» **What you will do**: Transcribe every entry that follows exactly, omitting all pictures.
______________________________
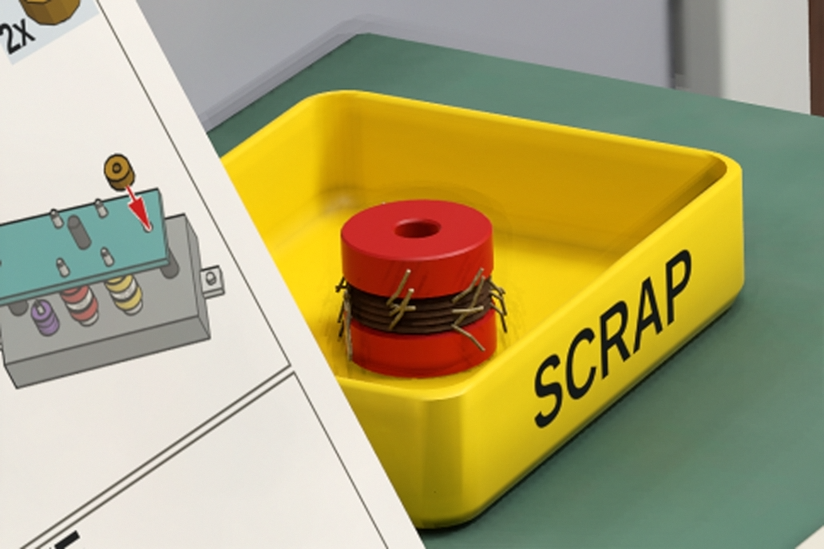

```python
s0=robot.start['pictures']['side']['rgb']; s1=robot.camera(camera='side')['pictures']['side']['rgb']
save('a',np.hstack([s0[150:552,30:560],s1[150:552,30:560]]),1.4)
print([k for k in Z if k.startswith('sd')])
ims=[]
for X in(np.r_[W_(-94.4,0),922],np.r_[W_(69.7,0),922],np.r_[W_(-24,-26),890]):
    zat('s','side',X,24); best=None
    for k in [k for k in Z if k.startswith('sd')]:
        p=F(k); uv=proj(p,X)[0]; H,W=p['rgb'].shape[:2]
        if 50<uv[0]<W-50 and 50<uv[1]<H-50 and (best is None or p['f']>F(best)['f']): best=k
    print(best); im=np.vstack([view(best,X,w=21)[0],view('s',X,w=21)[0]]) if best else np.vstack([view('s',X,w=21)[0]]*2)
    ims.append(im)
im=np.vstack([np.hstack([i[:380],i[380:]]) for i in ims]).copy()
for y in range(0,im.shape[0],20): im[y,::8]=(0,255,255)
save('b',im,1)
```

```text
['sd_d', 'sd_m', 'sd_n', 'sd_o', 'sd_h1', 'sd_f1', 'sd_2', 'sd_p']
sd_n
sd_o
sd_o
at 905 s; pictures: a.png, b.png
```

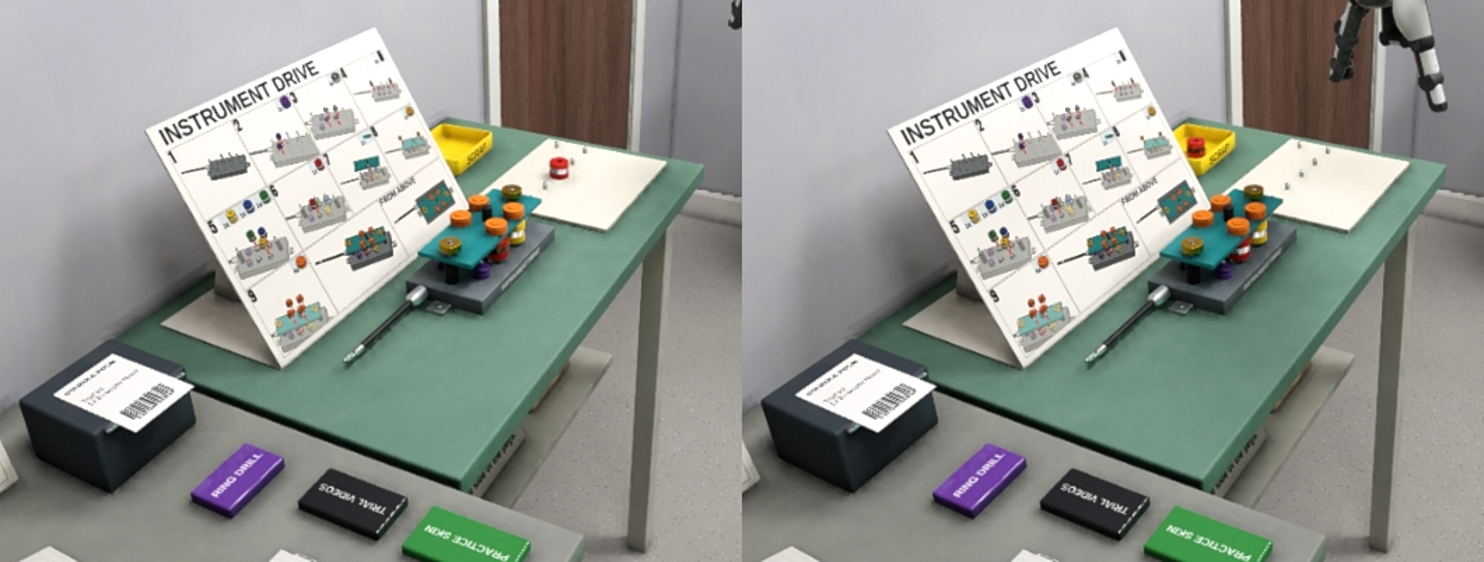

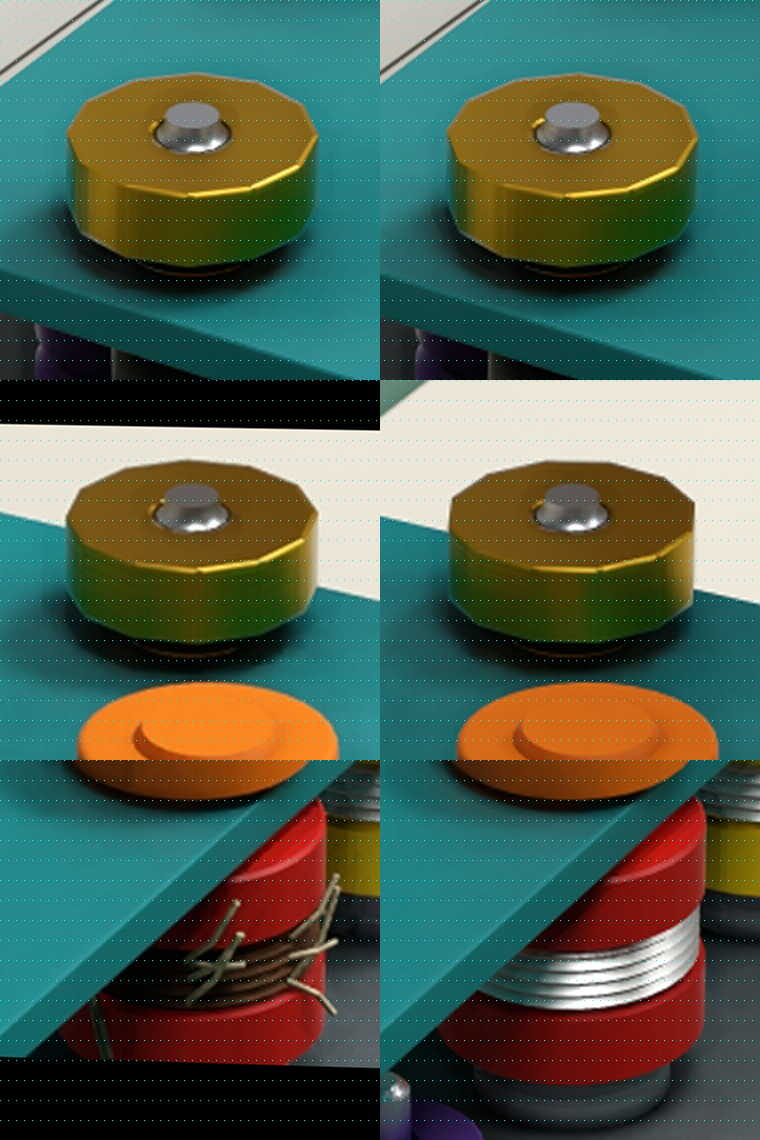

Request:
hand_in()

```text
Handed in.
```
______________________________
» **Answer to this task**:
```python
s0=robot.start['pictures']['side']['rgb']; s1=robot.camera(camera='side')['pictures']['side']['rgb']
save('a',np.hstack([s0[150:552,30:560],s1[150:552,30:560]]),1.4)
print([k for k in Z if k.startswith('sd')])
ims=[]
for X in(np.r_[W_(-94.4,0),922],np.r_[W_(69.7,0),922],np.r_[W_(-24,-26),890]):
    zat('s','side',X,24); best=None
    for k in [k for k in Z if k.startswith('sd')]:
        p=F(k); uv=proj(p,X)[0]; H,W=p['rgb'].shape[:2]
        if 50<uv[0]<W-50 and 50<uv[1]<H-50 and (best is None or p['f']>F(best)['f']): best=k
    print(best); im=np.vstack([view(best,X,w=21)[0],view('s',X,w=21)[0]]) if best else np.vstack([view('s',X,w=21)[0]]*2)
    ims.append(im)
im=np.vstack([np.hstack([i[:380],i[380:]]) for i in ims]).copy()
for y in range(0,im.shape[0],20): im[y,::8]=(0,255,255)
save('b',im,1)
```

```text
['sd_d', 'sd_m', 'sd_n', 'sd_o', 'sd_h1', 'sd_f1', 'sd_2', 'sd_p']
sd_n
sd_o
sd_o
at 905 s; pictures: a.png, b.png
```



Request:
hand_in()

```text
Handed in.
```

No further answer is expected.